Latest Opportunity Zone Regulations Provide Needed Clarity to Investors, Fund Managers, and Businesses

On April 17, 2019, the United States Department of the Treasury (“Treasury”) issued its second round of proposed regulations related to investments in Qualified Opportunity Zones (“QOZs”) and Qualified Opportunity Funds (“QOFs”). This guidance supplements Treasury’s first round of proposed regulations issued in October 2018.

The Tax Cuts and Jobs Act of 2017 created the QOZ concept to provide tax advantages for investments in lower-income areas. Investors who realize certain capital gain income may reinvest in a QOF within 180 days to defer and potentially achieve exemption from capital gains tax on QOF investments.

This article highlights some of the critical issues addressed by the latest round of guidance, as they apply to QOF investors, QOF managers, and operating businesses within a QOZ. This article also discusses open issues.

Critical Issues Addressed

QOF Investors

  • QOF Investments Must Be Cash or Property, Not Services. Treasury’s latest guidance specifies that investments in QOFs must be in the form of cash or property, and not services. With respect to property contributions, the amount of the taxpayer’s deferral is limited to the tax basis of the property contributed.
  • Inclusion Events. The proposed regulations include eleven “inclusion events” causing recognition of gain otherwise deferred on account of a QOF investment. This list includes “certain nonrecognition transactions” as inclusion events. A transfer by gift is an inclusion event (except if made to a grantor trust of which the taxpayer is the deemed owner), but a transfer at death is not.

QOF Managers

  • Six Months to Invest Rule. The second round of proposed regulations give QOFs six months to invest capital received from investors into QOZ businesses. Previously, it was unclear when QOF managers had to invest newly-received capital. In order to utilize the six-month rule, however, the newly-received capital must be held in cash, cash equivalents, or short-term debt obligations.
  • Definition of “Substantially All.” The second round of proposed regulations address the meaning of “substantially all” when used in the statute creating the QOZ concept. Under these proposed regulations, the term “substantially all” means:
    • 70 percent when applying the “use in an QOZ” threshold that must be met for tangible property to be QOZ business property;
    • 70 percent when applying the tangible property “owned or leased” threshold that must be QOZ property for a business to be a QOZ business;
    • 90 percent when applying a QOF’s holding period of tangible property as QOZ business property, or an interest in a business as a QOZ partnership interest or QOZ stock; and
    • 90 percent when measuring the holding period of a QOZ business of tangible property as QOZ business property.

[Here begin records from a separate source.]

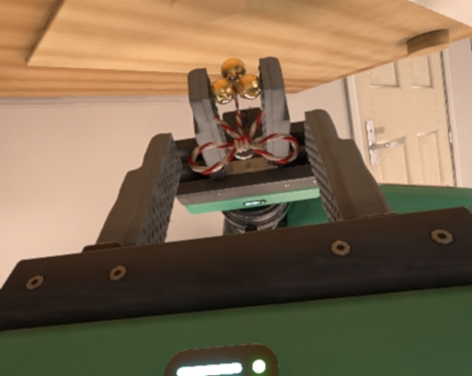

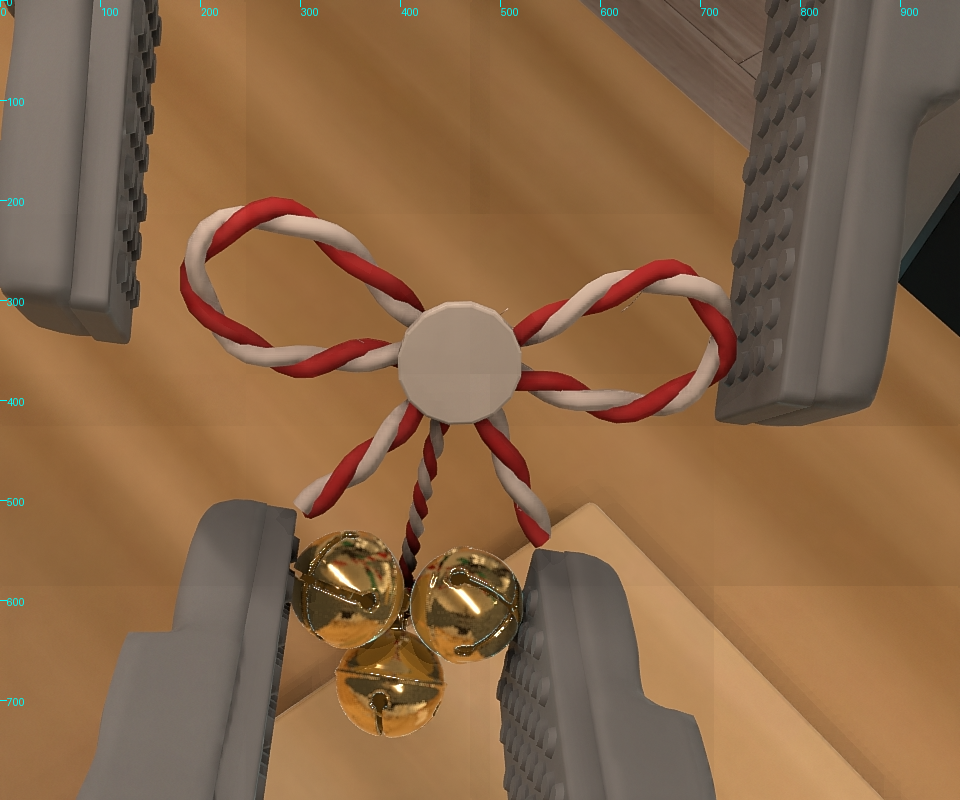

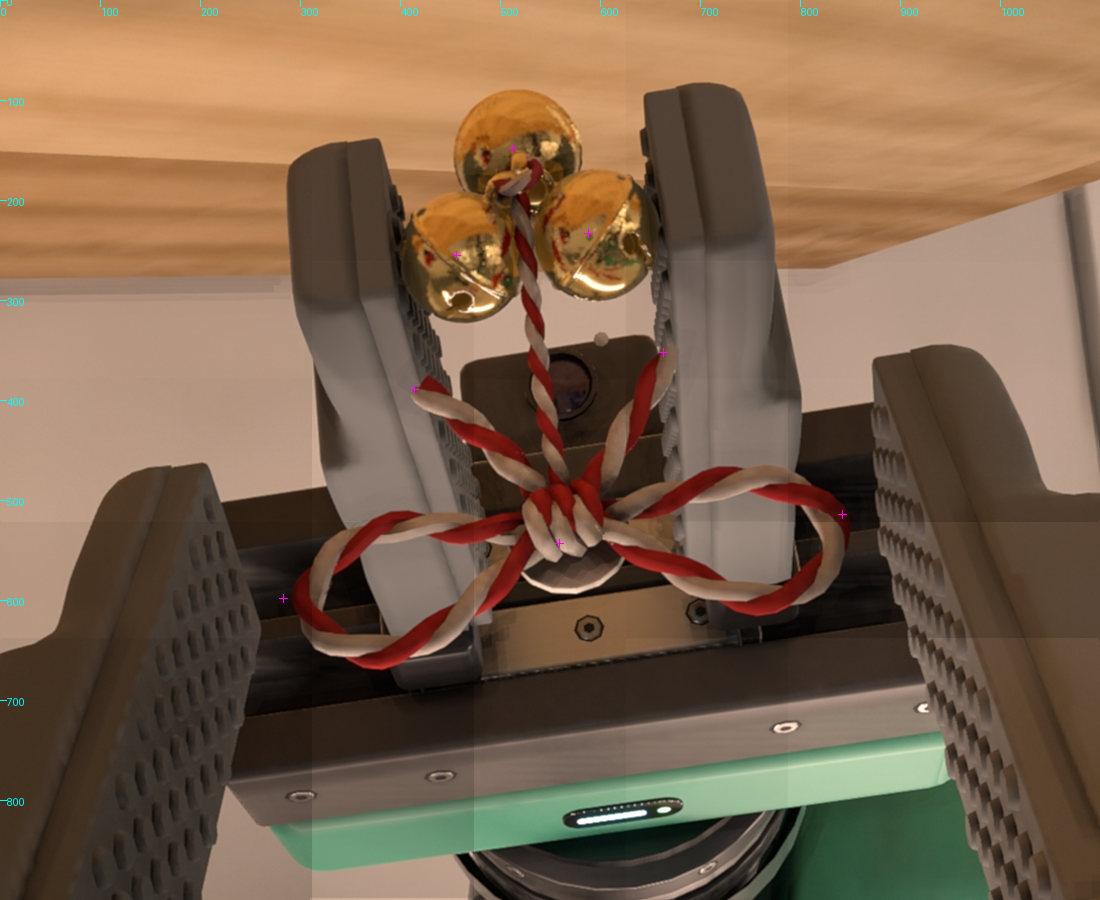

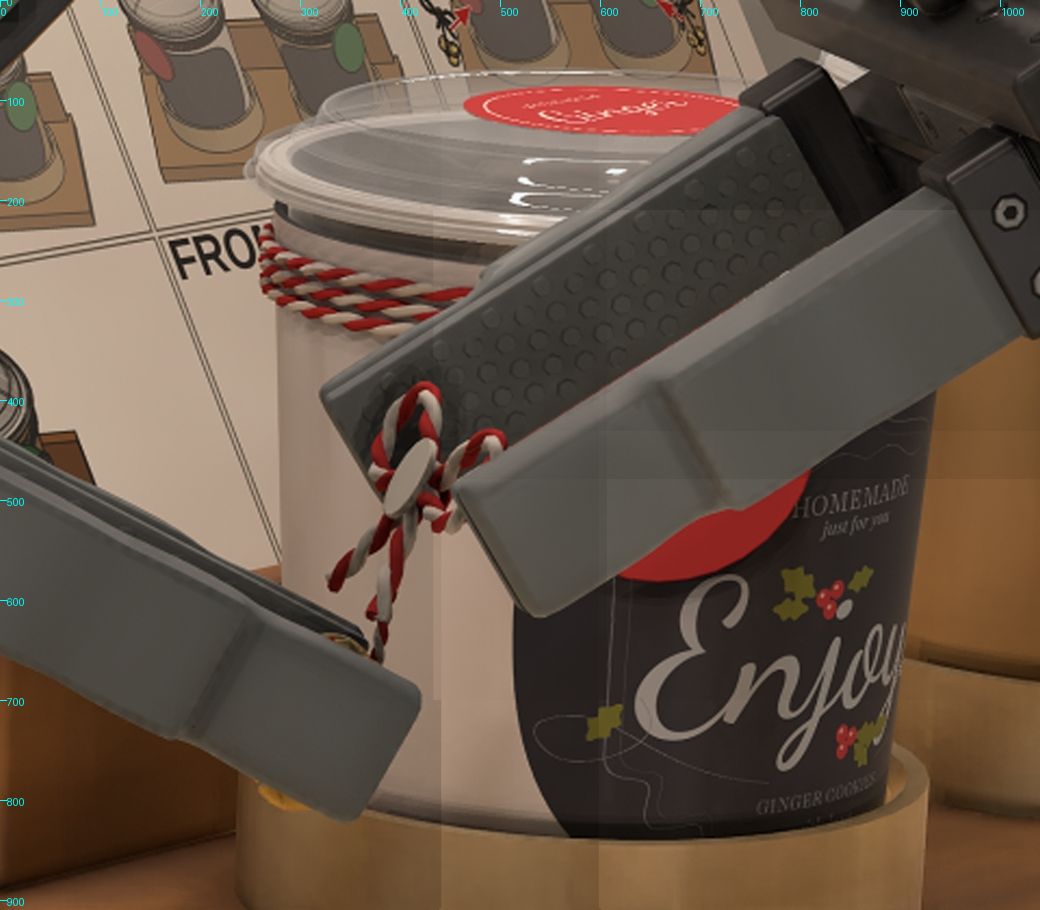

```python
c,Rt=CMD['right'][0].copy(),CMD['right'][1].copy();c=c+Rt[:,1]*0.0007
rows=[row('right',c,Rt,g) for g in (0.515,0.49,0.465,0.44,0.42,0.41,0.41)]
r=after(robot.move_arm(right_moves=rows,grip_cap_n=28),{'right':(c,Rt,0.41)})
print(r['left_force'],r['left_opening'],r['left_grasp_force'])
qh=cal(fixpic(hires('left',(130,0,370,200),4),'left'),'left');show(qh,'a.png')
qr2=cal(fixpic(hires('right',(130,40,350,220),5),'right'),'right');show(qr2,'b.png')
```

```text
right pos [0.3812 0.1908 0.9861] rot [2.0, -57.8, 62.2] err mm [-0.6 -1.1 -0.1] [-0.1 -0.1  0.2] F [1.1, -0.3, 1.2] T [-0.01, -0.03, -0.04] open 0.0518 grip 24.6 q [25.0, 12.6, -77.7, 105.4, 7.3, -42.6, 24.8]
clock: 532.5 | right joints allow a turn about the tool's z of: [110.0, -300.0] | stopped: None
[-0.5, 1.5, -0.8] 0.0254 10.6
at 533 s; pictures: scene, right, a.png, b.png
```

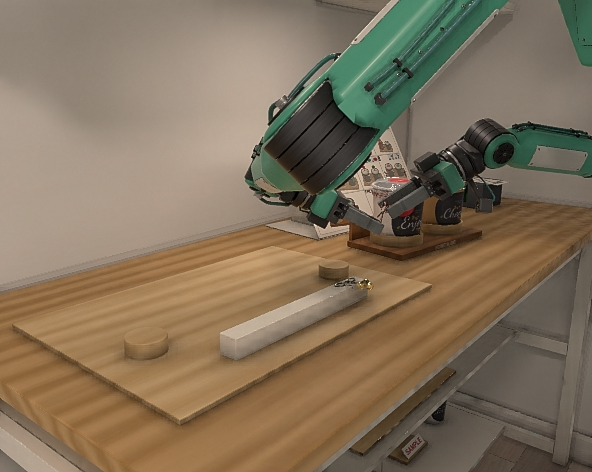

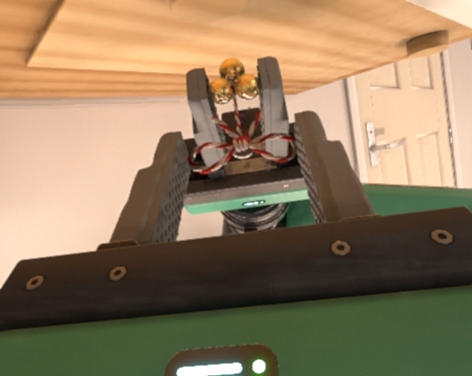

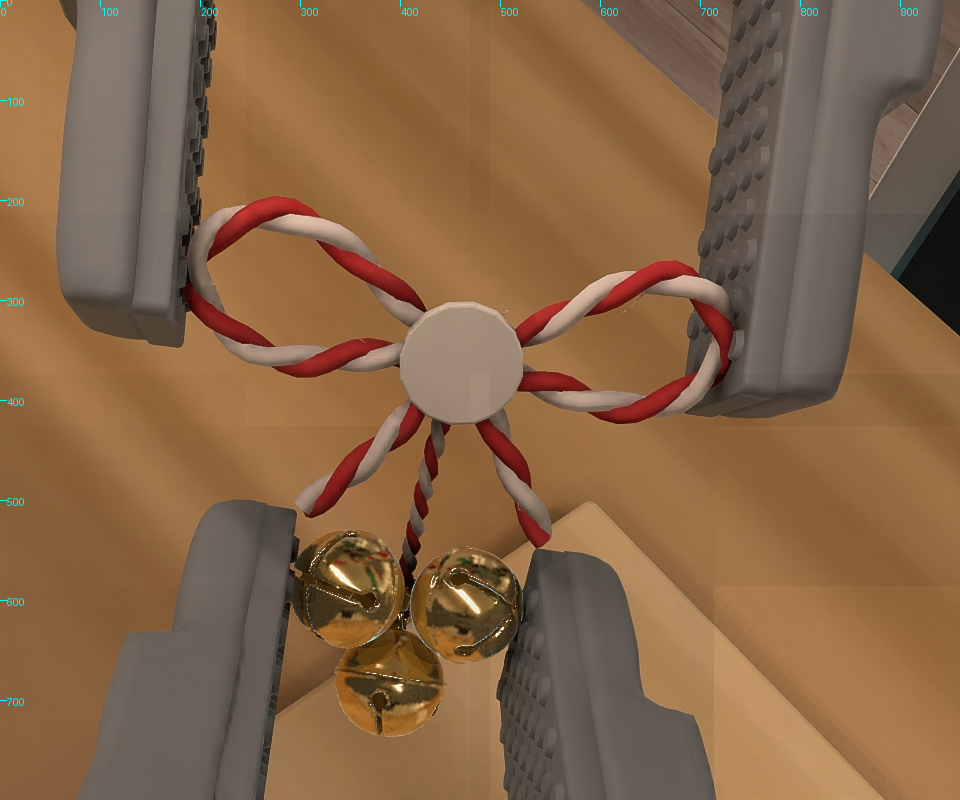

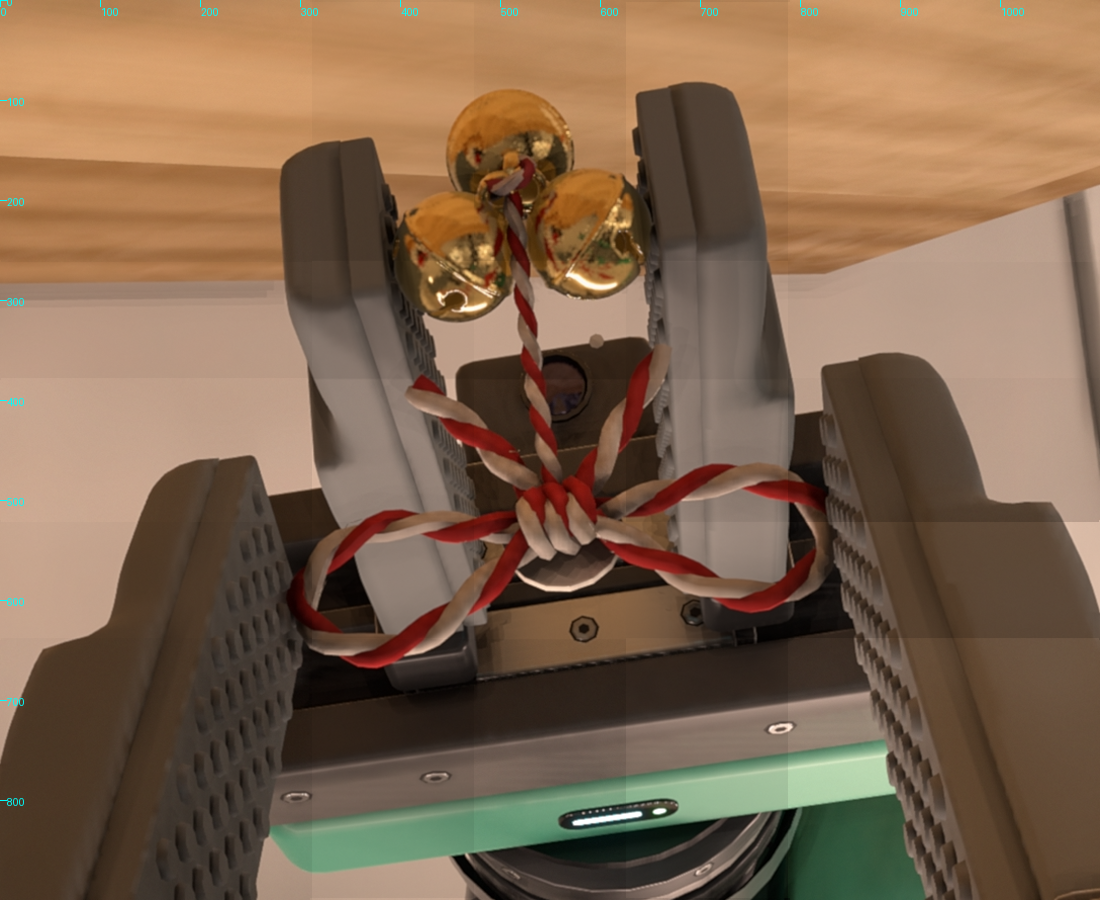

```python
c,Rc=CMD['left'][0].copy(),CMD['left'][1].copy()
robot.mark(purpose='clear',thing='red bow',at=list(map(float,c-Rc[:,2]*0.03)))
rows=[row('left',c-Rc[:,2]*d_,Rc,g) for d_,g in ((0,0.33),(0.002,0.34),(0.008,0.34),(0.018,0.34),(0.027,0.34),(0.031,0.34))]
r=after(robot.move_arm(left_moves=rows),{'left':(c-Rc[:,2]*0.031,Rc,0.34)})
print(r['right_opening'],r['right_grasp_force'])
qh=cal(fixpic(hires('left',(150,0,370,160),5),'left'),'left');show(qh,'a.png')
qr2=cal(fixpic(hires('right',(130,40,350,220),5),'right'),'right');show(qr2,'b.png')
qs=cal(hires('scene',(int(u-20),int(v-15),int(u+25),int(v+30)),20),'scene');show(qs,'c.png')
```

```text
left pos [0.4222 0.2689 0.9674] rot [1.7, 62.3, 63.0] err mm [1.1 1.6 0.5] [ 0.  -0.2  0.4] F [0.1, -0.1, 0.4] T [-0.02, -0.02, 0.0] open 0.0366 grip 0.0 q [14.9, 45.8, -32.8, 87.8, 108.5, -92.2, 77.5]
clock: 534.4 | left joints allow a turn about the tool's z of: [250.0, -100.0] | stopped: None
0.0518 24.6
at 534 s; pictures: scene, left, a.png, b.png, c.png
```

Operating Businesses Within a QOZ

  • Definition of “Reasonable Working Capital.” Treasury’s first round of proposed regulations created a reasonable working capital safe harbor for QOZ businesses to acquire, construct, or substantially improve tangible property. However, new and expanding businesses also need working capital to cover startup expenses. The second round of Treasury guidance allows QOZ businesses’ planned use of working capital to include the development of a trade or business in the QOZ (in addition to the requirement to acquire, construct, or substantially improve tangible property).
  • Measuring Gross Income in QOZs. The first round of proposed regulations requires that at least 50 percent of the gross income of a QOZ business be derived from the active conduct of a trade or business in the QOZ, but leaves open the question of how to meet this threshold. In the second round of proposed regulations, Treasury provides three safe harbors and a facts and circumstances test. The safe harbors are:
    • At least 50 percent of the services performed by employees and independent contractors (and their employees) of the QOZ business must be performed within the QOZ, based on hours; or
    • At least 50 percent of the services performed by employees and independent contractors (and their employees) of the QOZ business must be performed within the QOZ, based on amounts paid for the services performed; or
    • The QOZ business has management or operational functions in the QOZ necessary to generate 50 percent of the gross income of the trade or business.
    • Taxpayers not meeting the safe harbors may still meet the 50 percent of gross income test if, based on all the facts and circumstances, at least 50 percent of the gross income of a trade or business is derived from the active conduct of a trade or business in the QOZ.

Open Items

Despite the clarity on certain issues provided by the second round of proposed regulations, many issues remain open. Significantly, Treasury has said that it expects to issue administrative rules applicable to a QOF that fails to maintain the required 90 percent investment standard. Treasury is also expected to address the information reporting requirements applicable to QOFs. This could include revisions to the Form 8996 to require additional information such as the employer identification number (EIN) of the QOZ businesses owned by a QOF and a breakdown of investments in certain Census tracts within QOZs.

DISCLAIMER: Because of the generality of this update, the information provided herein may not be applicable in all situations and should not be acted upon without specific legal advice based on particular situations.